Começa o espetáculo, com números de ventriloquismo, malabarismo, contorcionismo (sim, isso mesmo!) e boas palhaçadas. Eis que surge o Carequinha, com seu microfone, suas musiquinhas e a mesma voz de sempre, muito firme a despeito da idade. As lágrimas escorrem e vejo que, de menina, não mudei muito. Continuo a ter fé nas pessoas, a ver a honesta beleza de alguém que desperta e conquista o carinho de crianças de qualquer geração. Apesar dos desenhos japoneses, das Xuxas e Angélicas, lá estavam no SESC muitas crianças moderninhas, e no entanto absolutamente seduzidas pelo bom e velho Carequinha!
Penso no que há de belo e trágico na máscara do palhaço. No sorriso projetado e nos olhos que, mesmo anciãos, guardam o mesmo brilho, a mesma vontade, a mesma alma de artista. Penso no que há de grande em alguém como o Carequinha, que não desiste em seu traje de lamê colorido, na grande gola que ele mexe com os ombros, na bem-cuidada maquiagem, no chapéu e na expressão que tanta gente aprendeu a amar. E agradeço por estar ali, guardando seus 90 anos como um presente reservado a mim, unicamente a mim, há tantos anos, e só agora entregue.
Subimos no palco ao final, eu e a menina que sempre fui.
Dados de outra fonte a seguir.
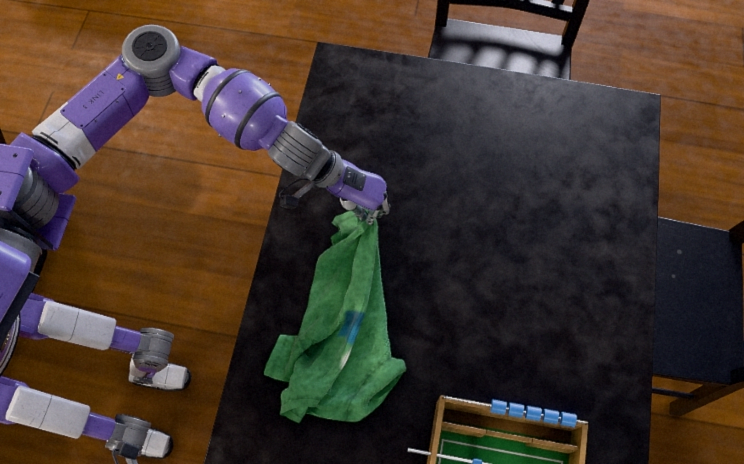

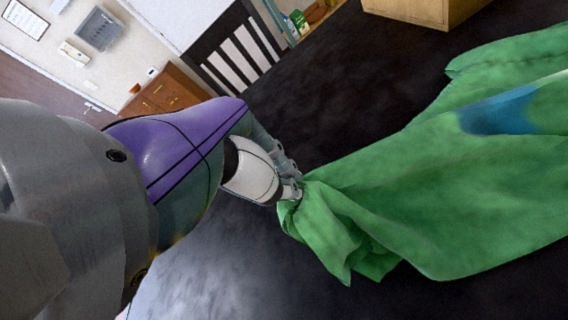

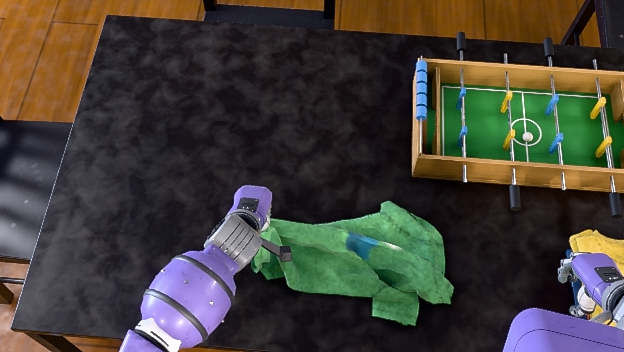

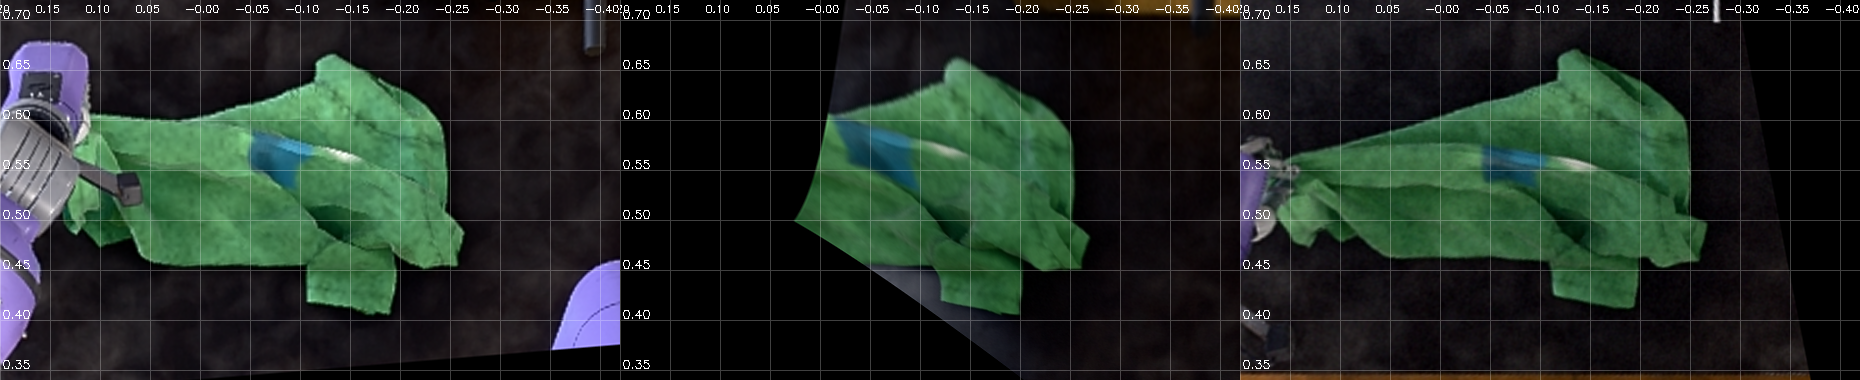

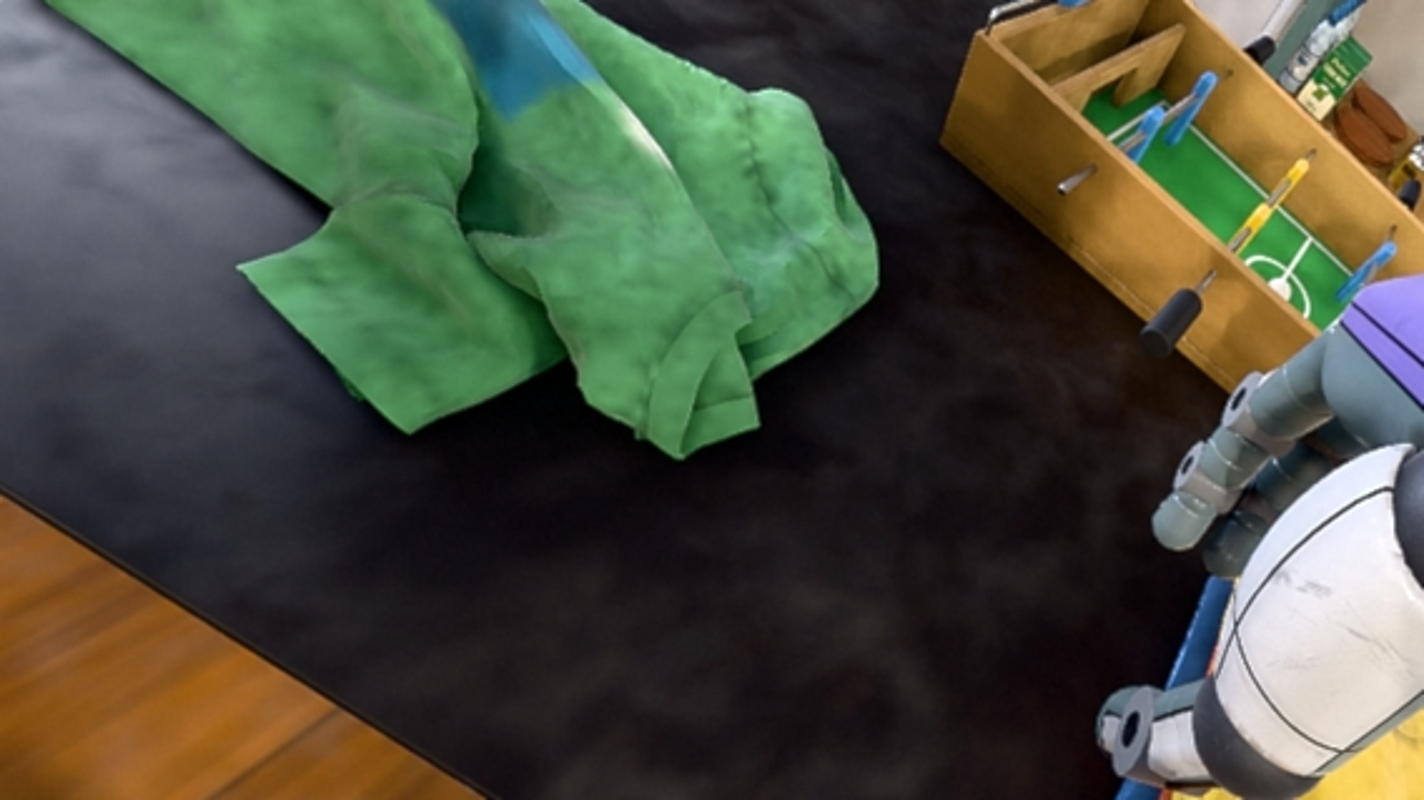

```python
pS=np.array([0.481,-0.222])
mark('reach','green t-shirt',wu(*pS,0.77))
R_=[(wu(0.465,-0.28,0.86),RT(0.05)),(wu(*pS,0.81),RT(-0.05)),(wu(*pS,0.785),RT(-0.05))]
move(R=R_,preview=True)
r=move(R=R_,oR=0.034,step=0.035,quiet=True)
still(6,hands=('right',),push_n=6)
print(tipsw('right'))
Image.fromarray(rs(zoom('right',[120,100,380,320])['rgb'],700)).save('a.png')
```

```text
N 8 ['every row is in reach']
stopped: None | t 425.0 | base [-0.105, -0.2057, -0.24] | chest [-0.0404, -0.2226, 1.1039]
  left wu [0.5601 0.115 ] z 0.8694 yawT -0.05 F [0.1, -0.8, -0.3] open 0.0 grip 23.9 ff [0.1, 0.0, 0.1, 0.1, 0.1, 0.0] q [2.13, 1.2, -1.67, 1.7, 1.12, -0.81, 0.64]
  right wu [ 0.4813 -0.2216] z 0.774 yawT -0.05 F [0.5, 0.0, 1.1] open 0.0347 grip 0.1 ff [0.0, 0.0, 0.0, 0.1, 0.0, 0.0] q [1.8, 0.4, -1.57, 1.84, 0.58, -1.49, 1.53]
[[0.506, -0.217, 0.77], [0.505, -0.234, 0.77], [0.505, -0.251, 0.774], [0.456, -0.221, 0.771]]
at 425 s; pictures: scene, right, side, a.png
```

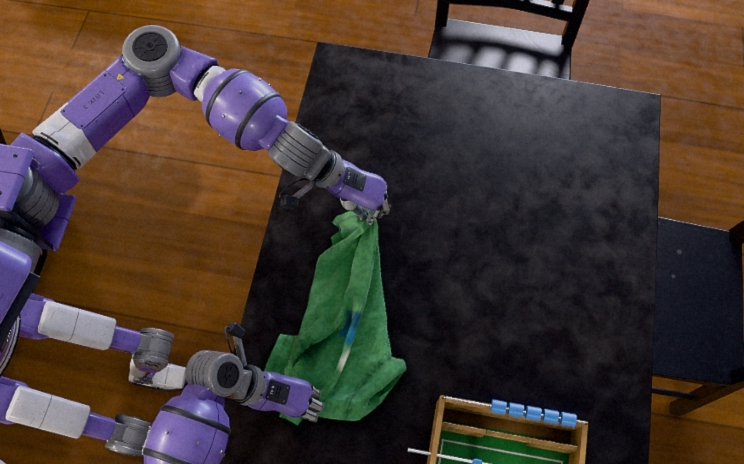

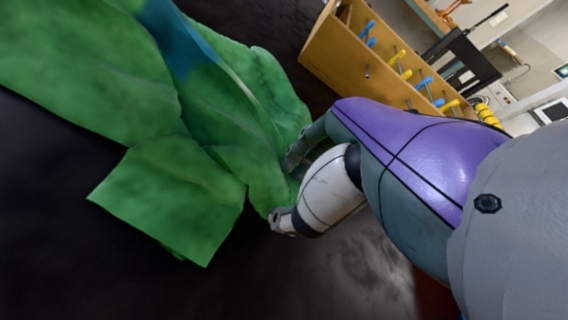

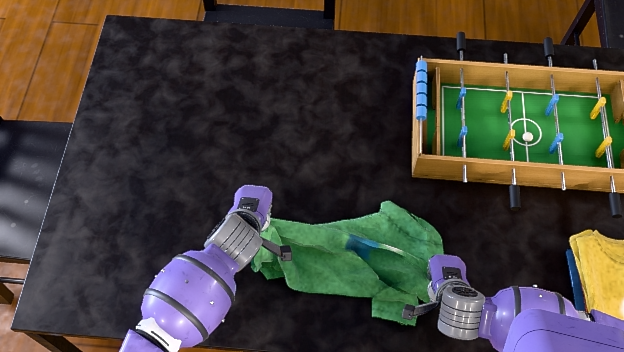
E peço ao fotógrafo que o SESC contratou: "Bate uma foto minha com o Carequinha?" Da primeira vez, entro com todo mundo, já que ninguém quer mesmo sair de perto dele; mas resolvo ficar até o final e, depois que todas as crianças já saíram, consigo uma exclusiva. E digo a ele, orgulhosamente: "Carequinha, tenho 49 anos e sou sua fã desde pequenininha!" Ganho um abraço, um sorriso - e uma dádiva para sempre, eternizada na foto que certamente viverá num porta-retrato, com toda a pompa e circunstância, no melhor lugar que eu conseguir encontrar para ela.